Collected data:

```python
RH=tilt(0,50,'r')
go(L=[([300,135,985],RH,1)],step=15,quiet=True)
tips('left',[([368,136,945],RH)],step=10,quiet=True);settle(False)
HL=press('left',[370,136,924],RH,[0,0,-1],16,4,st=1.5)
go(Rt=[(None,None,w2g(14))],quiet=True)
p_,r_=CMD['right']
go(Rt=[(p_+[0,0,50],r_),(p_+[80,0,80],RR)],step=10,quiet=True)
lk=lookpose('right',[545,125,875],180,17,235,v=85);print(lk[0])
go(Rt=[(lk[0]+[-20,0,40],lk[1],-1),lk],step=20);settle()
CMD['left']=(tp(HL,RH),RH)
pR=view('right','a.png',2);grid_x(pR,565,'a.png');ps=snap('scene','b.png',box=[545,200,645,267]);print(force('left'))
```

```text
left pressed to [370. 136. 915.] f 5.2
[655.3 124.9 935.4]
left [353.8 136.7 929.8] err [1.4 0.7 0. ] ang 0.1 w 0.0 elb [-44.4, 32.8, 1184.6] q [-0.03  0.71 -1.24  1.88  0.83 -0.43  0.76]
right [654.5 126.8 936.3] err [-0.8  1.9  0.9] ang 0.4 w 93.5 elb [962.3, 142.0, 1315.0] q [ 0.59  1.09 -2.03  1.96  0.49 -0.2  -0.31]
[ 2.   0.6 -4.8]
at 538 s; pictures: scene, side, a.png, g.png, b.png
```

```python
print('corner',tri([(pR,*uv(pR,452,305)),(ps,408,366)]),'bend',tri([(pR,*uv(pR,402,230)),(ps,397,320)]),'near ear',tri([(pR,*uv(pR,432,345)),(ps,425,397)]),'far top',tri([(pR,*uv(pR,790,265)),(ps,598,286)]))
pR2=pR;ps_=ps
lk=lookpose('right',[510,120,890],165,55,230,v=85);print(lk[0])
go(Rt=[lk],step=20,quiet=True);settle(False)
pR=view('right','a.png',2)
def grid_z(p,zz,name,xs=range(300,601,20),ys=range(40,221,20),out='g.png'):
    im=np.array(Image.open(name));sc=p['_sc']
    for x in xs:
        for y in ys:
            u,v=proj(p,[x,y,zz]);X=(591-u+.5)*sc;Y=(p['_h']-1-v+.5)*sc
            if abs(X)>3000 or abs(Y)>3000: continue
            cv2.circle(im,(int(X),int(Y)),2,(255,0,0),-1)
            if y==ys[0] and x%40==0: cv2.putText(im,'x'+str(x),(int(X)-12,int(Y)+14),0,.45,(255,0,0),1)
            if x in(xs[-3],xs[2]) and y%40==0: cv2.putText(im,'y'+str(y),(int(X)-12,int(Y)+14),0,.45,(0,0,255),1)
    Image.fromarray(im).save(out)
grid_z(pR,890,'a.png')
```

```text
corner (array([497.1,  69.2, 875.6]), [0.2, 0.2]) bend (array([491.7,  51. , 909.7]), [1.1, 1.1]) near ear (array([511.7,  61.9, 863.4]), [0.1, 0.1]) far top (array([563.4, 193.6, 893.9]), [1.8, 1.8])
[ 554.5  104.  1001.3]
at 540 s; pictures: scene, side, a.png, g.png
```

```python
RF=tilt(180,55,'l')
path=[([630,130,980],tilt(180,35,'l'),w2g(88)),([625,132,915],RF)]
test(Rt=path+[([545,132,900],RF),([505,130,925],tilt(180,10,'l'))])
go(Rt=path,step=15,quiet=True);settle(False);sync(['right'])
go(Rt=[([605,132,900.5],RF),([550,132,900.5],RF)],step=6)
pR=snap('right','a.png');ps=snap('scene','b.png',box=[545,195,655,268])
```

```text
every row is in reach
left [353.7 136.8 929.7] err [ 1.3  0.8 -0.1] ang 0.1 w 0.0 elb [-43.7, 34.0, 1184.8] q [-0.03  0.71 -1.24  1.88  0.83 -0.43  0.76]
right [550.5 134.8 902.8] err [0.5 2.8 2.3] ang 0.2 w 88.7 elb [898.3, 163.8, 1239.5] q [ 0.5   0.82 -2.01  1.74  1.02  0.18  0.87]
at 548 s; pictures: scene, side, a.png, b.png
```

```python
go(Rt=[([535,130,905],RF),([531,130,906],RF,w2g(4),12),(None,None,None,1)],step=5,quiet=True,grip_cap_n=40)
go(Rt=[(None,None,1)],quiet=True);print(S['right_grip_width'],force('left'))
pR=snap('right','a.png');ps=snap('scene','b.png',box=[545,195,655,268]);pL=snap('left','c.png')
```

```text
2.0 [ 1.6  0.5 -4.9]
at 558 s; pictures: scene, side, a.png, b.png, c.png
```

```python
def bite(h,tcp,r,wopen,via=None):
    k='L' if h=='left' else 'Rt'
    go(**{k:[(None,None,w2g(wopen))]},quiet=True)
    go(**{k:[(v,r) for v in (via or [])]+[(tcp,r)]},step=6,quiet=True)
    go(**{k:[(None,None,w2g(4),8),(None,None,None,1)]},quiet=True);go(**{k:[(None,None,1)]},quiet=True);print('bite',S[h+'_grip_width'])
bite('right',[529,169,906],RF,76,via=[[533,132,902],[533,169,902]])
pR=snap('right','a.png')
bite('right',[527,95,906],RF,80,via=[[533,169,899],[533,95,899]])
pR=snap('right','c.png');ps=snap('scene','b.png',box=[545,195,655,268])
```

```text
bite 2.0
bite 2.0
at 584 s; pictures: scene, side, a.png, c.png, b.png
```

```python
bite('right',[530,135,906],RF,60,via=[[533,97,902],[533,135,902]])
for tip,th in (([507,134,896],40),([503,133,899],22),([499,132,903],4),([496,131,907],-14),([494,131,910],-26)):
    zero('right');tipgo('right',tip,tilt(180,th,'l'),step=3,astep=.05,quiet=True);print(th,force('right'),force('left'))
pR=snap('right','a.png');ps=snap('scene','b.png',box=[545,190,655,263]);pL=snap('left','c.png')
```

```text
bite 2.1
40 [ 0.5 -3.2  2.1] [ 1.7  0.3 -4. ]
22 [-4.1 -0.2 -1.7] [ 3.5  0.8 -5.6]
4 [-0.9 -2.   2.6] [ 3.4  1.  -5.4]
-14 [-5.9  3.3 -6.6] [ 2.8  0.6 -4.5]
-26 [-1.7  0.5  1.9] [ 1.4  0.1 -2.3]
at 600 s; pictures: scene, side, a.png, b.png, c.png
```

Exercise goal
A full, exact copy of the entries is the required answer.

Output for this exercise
```python
RH=tilt(0,50,'r')
go(L=[([300,135,985],RH,1)],step=15,quiet=True)
tips('left',[([368,136,945],RH)],step=10,quiet=True);settle(False)
HL=press('left',[370,136,924],RH,[0,0,-1],16,4,st=1.5)
go(Rt=[(None,None,w2g(14))],quiet=True)
p_,r_=CMD['right']
go(Rt=[(p_+[0,0,50],r_),(p_+[80,0,80],RR)],step=10,quiet=True)
lk=lookpose('right',[545,125,875],180,17,235,v=85);print(lk[0])
go(Rt=[(lk[0]+[-20,0,40],lk[1],-1),lk],step=20);settle()
CMD['left']=(tp(HL,RH),RH)
pR=view('right','a.png',2);grid_x(pR,565,'a.png');ps=snap('scene','b.png',box=[545,200,645,267]);print(force('left'))
```

```text
left pressed to [370. 136. 915.] f 5.2
[655.3 124.9 935.4]
left [353.8 136.7 929.8] err [1.4 0.7 0. ] ang 0.1 w 0.0 elb [-44.4, 32.8, 1184.6] q [-0.03  0.71 -1.24  1.88  0.83 -0.43  0.76]
right [654.5 126.8 936.3] err [-0.8  1.9  0.9] ang 0.4 w 93.5 elb [962.3, 142.0, 1315.0] q [ 0.59  1.09 -2.03  1.96  0.49 -0.2  -0.31]
[ 2.   0.6 -4.8]
at 538 s; pictures: scene, side, a.png, g.png, b.png
```

```python
print('corner',tri([(pR,*uv(pR,452,305)),(ps,408,366)]),'bend',tri([(pR,*uv(pR,402,230)),(ps,397,320)]),'near ear',tri([(pR,*uv(pR,432,345)),(ps,425,397)]),'far top',tri([(pR,*uv(pR,790,265)),(ps,598,286)]))
pR2=pR;ps_=ps
lk=lookpose('right',[510,120,890],165,55,230,v=85);print(lk[0])
go(Rt=[lk],step=20,quiet=True);settle(False)
pR=view('right','a.png',2)
def grid_z(p,zz,name,xs=range(300,601,20),ys=range(40,221,20),out='g.png'):
    im=np.array(Image.open(name));sc=p['_sc']
    for x in xs:
        for y in ys:
            u,v=proj(p,[x,y,zz]);X=(591-u+.5)*sc;Y=(p['_h']-1-v+.5)*sc
            if abs(X)>3000 or abs(Y)>3000: continue
            cv2.circle(im,(int(X),int(Y)),2,(255,0,0),-1)
            if y==ys[0] and x%40==0: cv2.putText(im,'x'+str(x),(int(X)-12,int(Y)+14),0,.45,(255,0,0),1)
            if x in(xs[-3],xs[2]) and y%40==0: cv2.putText(im,'y'+str(y),(int(X)-12,int(Y)+14),0,.45,(0,0,255),1)
    Image.fromarray(im).save(out)
grid_z(pR,890,'a.png')
```

```text
corner (array([497.1,  69.2, 875.6]), [0.2, 0.2]) bend (array([491.7,  51. , 909.7]), [1.1, 1.1]) near ear (array([511.7,  61.9, 863.4]), [0.1, 0.1]) far top (array([563.4, 193.6, 893.9]), [1.8, 1.8])
[ 554.5  104.  1001.3]
at 540 s; pictures: scene, side, a.png, g.png
```

```python
RF=tilt(180,55,'l')
path=[([630,130,980],tilt(180,35,'l'),w2g(88)),([625,132,915],RF)]
test(Rt=path+[([545,132,900],RF),([505,130,925],tilt(180,10,'l'))])
go(Rt=path,step=15,quiet=True);settle(False);sync(['right'])
go(Rt=[([605,132,900.5],RF),([550,132,900.5],RF)],step=6)
pR=snap('right','a.png');ps=snap('scene','b.png',box=[545,195,655,268])
```

```text
every row is in reach
left [353.7 136.8 929.7] err [ 1.3  0.8 -0.1] ang 0.1 w 0.0 elb [-43.7, 34.0, 1184.8] q [-0.03  0.71 -1.24  1.88  0.83 -0.43  0.76]
right [550.5 134.8 902.8] err [0.5 2.8 2.3] ang 0.2 w 88.7 elb [898.3, 163.8, 1239.5] q [ 0.5   0.82 -2.01  1.74  1.02  0.18  0.87]
at 548 s; pictures: scene, side, a.png, b.png
```

```python
go(Rt=[([535,130,905],RF),([531,130,906],RF,w2g(4),12),(None,None,None,1)],step=5,quiet=True,grip_cap_n=40)
go(Rt=[(None,None,1)],quiet=True);print(S['right_grip_width'],force('left'))
pR=snap('right','a.png');ps=snap('scene','b.png',box=[545,195,655,268]);pL=snap('left','c.png')
```

```text
2.0 [ 1.6  0.5 -4.9]
at 558 s; pictures: scene, side, a.png, b.png, c.png
```

```python
def bite(h,tcp,r,wopen,via=None):
    k='L' if h=='left' else 'Rt'
    go(**{k:[(None,None,w2g(wopen))]},quiet=True)
    go(**{k:[(v,r) for v in (via or [])]+[(tcp,r)]},step=6,quiet=True)
    go(**{k:[(None,None,w2g(4),8),(None,None,None,1)]},quiet=True);go(**{k:[(None,None,1)]},quiet=True);print('bite',S[h+'_grip_width'])
bite('right',[529,169,906],RF,76,via=[[533,132,902],[533,169,902]])
pR=snap('right','a.png')
bite('right',[527,95,906],RF,80,via=[[533,169,899],[533,95,899]])
pR=snap('right','c.png');ps=snap('scene','b.png',box=[545,195,655,268])
```

```text
bite 2.0
bite 2.0
at 584 s; pictures: scene, side, a.png, c.png, b.png
```

```python
bite('right',[530,135,906],RF,60,via=[[533,97,902],[533,135,902]])
for tip,th in (([507,134,896],40),([503,133,899],22),([499,132,903],4),([496,131,907],-14),([494,131,910],-26)):
    zero('right');tipgo('right',tip,tilt(180,th,'l'),step=3,astep=.05,quiet=True);print(th,force('right'),force('left'))
pR=snap('right','a.png');ps=snap('scene','b.png',box=[545,190,655,263]);pL=snap('left','c.png')
```

```text
bite 2.1
40 [ 0.5 -3.2  2.1] [ 1.7  0.3 -4. ]
22 [-4.1 -0.2 -1.7] [ 3.5  0.8 -5.6]
4 [-0.9 -2.   2.6] [ 3.4  1.  -5.4]
-14 [-5.9  3.3 -6.6] [ 2.8  0.6 -4.5]
-26 [-1.7  0.5  1.9] [ 1.4  0.1 -2.3]
at 600 s; pictures: scene, side, a.png, b.png, c.png
```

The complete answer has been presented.